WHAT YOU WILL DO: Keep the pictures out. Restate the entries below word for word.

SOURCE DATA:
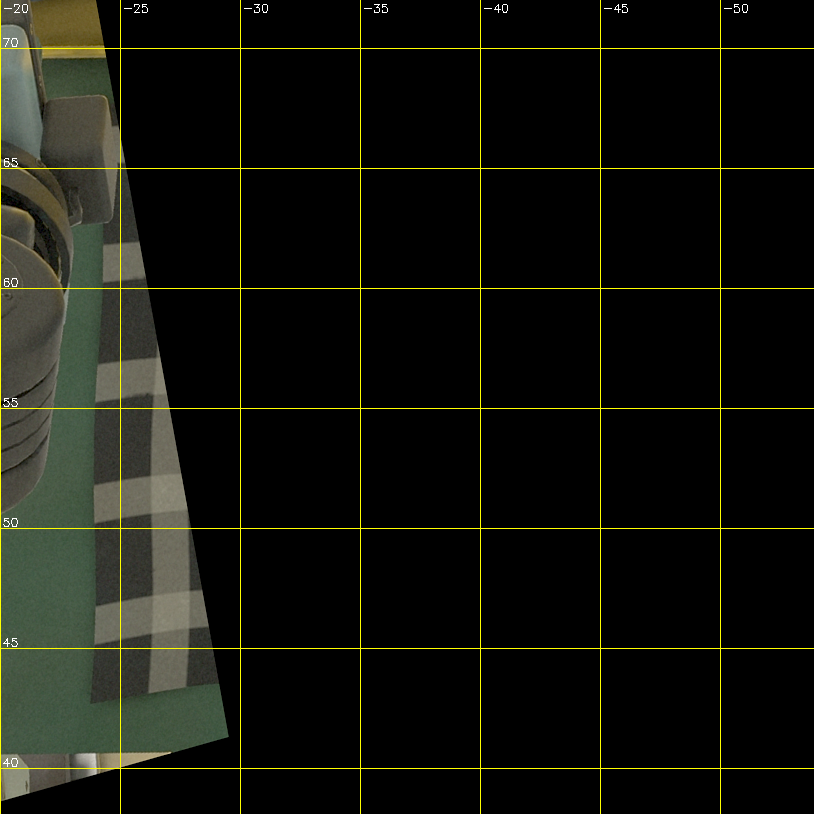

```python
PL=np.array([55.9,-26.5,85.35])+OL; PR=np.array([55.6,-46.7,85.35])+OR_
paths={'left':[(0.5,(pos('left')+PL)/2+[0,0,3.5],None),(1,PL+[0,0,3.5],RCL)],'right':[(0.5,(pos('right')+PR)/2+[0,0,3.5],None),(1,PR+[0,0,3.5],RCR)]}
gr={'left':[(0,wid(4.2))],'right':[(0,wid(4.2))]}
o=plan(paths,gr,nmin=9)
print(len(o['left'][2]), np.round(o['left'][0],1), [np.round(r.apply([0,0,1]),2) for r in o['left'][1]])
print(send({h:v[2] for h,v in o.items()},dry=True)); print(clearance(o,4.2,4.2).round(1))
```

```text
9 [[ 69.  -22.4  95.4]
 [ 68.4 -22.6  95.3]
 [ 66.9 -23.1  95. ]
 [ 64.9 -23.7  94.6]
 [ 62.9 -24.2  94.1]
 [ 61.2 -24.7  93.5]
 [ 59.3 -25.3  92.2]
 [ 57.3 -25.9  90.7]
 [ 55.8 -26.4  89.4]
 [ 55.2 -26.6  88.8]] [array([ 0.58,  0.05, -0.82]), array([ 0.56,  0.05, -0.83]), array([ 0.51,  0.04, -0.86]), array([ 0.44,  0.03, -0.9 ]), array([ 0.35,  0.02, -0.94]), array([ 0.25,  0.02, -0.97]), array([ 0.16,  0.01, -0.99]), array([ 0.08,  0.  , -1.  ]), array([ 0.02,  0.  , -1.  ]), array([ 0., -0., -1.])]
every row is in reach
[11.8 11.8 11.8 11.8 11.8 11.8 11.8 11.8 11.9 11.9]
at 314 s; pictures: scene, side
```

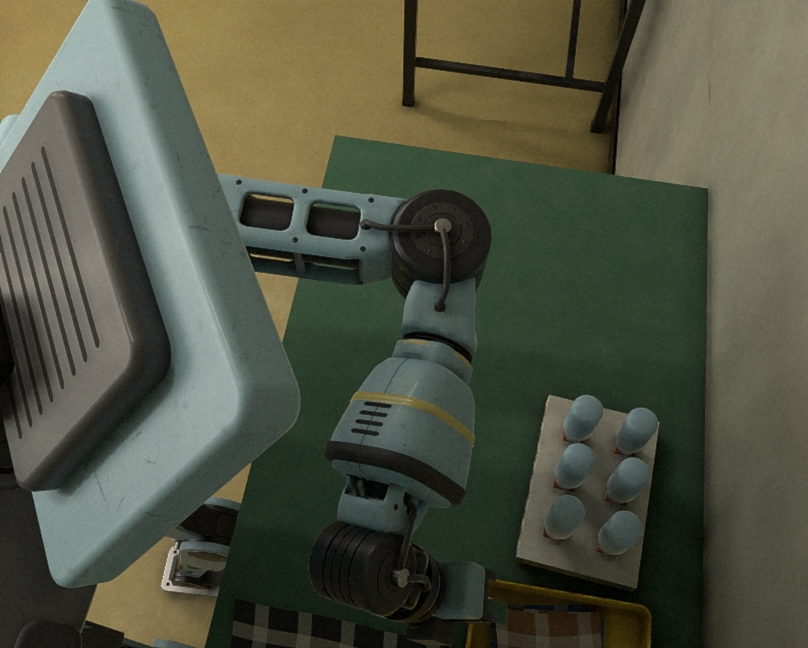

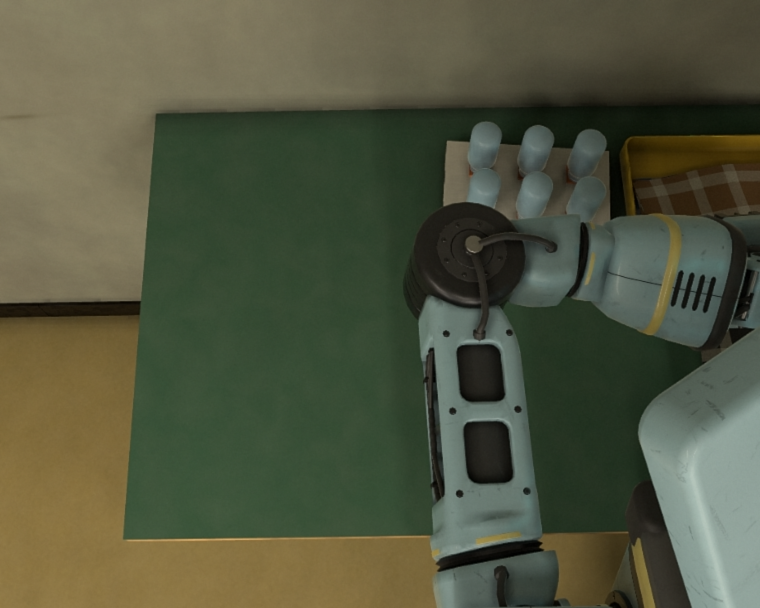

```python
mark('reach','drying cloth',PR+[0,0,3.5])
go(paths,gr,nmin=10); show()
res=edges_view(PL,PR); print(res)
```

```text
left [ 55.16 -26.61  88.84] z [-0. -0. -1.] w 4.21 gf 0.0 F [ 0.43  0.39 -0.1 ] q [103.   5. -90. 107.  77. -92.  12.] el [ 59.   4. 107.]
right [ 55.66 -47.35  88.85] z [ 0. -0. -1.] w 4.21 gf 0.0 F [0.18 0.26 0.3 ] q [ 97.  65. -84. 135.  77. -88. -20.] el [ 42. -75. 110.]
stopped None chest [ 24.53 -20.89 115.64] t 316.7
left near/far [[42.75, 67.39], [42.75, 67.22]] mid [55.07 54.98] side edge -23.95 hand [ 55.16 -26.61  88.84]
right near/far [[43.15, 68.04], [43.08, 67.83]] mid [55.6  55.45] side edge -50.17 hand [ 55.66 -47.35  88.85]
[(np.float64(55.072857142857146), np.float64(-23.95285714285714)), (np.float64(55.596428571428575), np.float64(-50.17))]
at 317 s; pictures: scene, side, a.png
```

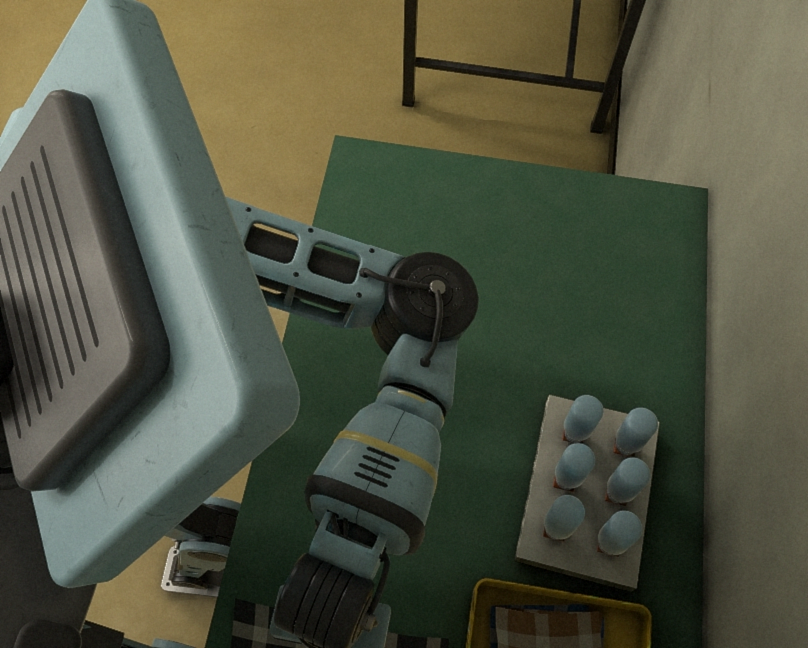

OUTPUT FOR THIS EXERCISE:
```python
PL=np.array([55.9,-26.5,85.35])+OL; PR=np.array([55.6,-46.7,85.35])+OR_
paths={'left':[(0.5,(pos('left')+PL)/2+[0,0,3.5],None),(1,PL+[0,0,3.5],RCL)],'right':[(0.5,(pos('right')+PR)/2+[0,0,3.5],None),(1,PR+[0,0,3.5],RCR)]}
gr={'left':[(0,wid(4.2))],'right':[(0,wid(4.2))]}
o=plan(paths,gr,nmin=9)
print(len(o['left'][2]), np.round(o['left'][0],1), [np.round(r.apply([0,0,1]),2) for r in o['left'][1]])
print(send({h:v[2] for h,v in o.items()},dry=True)); print(clearance(o,4.2,4.2).round(1))
```

```text
9 [[ 69.  -22.4  95.4]
 [ 68.4 -22.6  95.3]
 [ 66.9 -23.1  95. ]
 [ 64.9 -23.7  94.6]
 [ 62.9 -24.2  94.1]
 [ 61.2 -24.7  93.5]
 [ 59.3 -25.3  92.2]
 [ 57.3 -25.9  90.7]
 [ 55.8 -26.4  89.4]
 [ 55.2 -26.6  88.8]] [array([ 0.58,  0.05, -0.82]), array([ 0.56,  0.05, -0.83]), array([ 0.51,  0.04, -0.86]), array([ 0.44,  0.03, -0.9 ]), array([ 0.35,  0.02, -0.94]), array([ 0.25,  0.02, -0.97]), array([ 0.16,  0.01, -0.99]), array([ 0.08,  0.  , -1.  ]), array([ 0.02,  0.  , -1.  ]), array([ 0., -0., -1.])]
every row is in reach
[11.8 11.8 11.8 11.8 11.8 11.8 11.8 11.8 11.9 11.9]
at 314 s; pictures: scene, side
```



```python
mark('reach','drying cloth',PR+[0,0,3.5])
go(paths,gr,nmin=10); show()
res=edges_view(PL,PR); print(res)
```

```text
left [ 55.16 -26.61  88.84] z [-0. -0. -1.] w 4.21 gf 0.0 F [ 0.43  0.39 -0.1 ] q [103.   5. -90. 107.  77. -92.  12.] el [ 59.   4. 107.]
right [ 55.66 -47.35  88.85] z [ 0. -0. -1.] w 4.21 gf 0.0 F [0.18 0.26 0.3 ] q [ 97.  65. -84. 135.  77. -88. -20.] el [ 42. -75. 110.]
stopped None chest [ 24.53 -20.89 115.64] t 316.7
left near/far [[42.75, 67.39], [42.75, 67.22]] mid [55.07 54.98] side edge -23.95 hand [ 55.16 -26.61  88.84]
right near/far [[43.15, 68.04], [43.08, 67.83]] mid [55.6  55.45] side edge -50.17 hand [ 55.66 -47.35  88.85]
[(np.float64(55.072857142857146), np.float64(-23.95285714285714)), (np.float64(55.596428571428575), np.float64(-50.17))]
at 317 s; pictures: scene, side, a.png
```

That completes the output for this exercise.